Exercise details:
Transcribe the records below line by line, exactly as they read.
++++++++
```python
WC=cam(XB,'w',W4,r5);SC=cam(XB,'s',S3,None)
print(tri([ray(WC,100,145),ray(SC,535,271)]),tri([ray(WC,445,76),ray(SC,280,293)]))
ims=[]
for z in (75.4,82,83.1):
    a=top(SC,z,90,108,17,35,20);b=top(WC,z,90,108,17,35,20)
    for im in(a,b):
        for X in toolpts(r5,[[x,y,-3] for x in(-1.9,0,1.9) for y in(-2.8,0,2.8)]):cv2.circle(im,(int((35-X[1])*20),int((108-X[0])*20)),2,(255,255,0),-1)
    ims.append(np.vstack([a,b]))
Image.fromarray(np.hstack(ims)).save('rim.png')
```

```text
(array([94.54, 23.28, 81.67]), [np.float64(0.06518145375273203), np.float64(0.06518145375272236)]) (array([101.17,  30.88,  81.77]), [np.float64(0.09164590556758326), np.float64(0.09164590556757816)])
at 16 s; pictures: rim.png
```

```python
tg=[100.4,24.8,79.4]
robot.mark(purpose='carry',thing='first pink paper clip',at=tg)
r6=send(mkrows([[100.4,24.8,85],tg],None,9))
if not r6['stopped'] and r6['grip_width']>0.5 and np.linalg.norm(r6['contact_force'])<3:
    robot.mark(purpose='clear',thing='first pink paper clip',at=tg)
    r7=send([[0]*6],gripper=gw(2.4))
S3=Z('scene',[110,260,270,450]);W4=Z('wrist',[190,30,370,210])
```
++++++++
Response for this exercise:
```python
WC=cam(XB,'w',W4,r5);SC=cam(XB,'s',S3,None)
print(tri([ray(WC,100,145),ray(SC,535,271)]),tri([ray(WC,445,76),ray(SC,280,293)]))
ims=[]
for z in (75.4,82,83.1):
    a=top(SC,z,90,108,17,35,20);b=top(WC,z,90,108,17,35,20)
    for im in(a,b):
        for X in toolpts(r5,[[x,y,-3] for x in(-1.9,0,1.9) for y in(-2.8,0,2.8)]):cv2.circle(im,(int((35-X[1])*20),int((108-X[0])*20)),2,(255,255,0),-1)
    ims.append(np.vstack([a,b]))
Image.fromarray(np.hstack(ims)).save('rim.png')
```

```text
(array([94.54, 23.28, 81.67]), [np.float64(0.06518145375273203), np.float64(0.06518145375272236)]) (array([101.17,  30.88,  81.77]), [np.float64(0.09164590556758326), np.float64(0.09164590556757816)])
at 16 s; pictures: rim.png
```

```python
tg=[100.4,24.8,79.4]
robot.mark(purpose='carry',thing='first pink paper clip',at=tg)
r6=send(mkrows([[100.4,24.8,85],tg],None,9))
if not r6['stopped'] and r6['grip_width']>0.5 and np.linalg.norm(r6['contact_force'])<3:
    robot.mark(purpose='clear',thing='first pink paper clip',at=tg)
    r7=send([[0]*6],gripper=gw(2.4))
S3=Z('scene',[110,260,270,450]);W4=Z('wrist',[190,30,370,210])
```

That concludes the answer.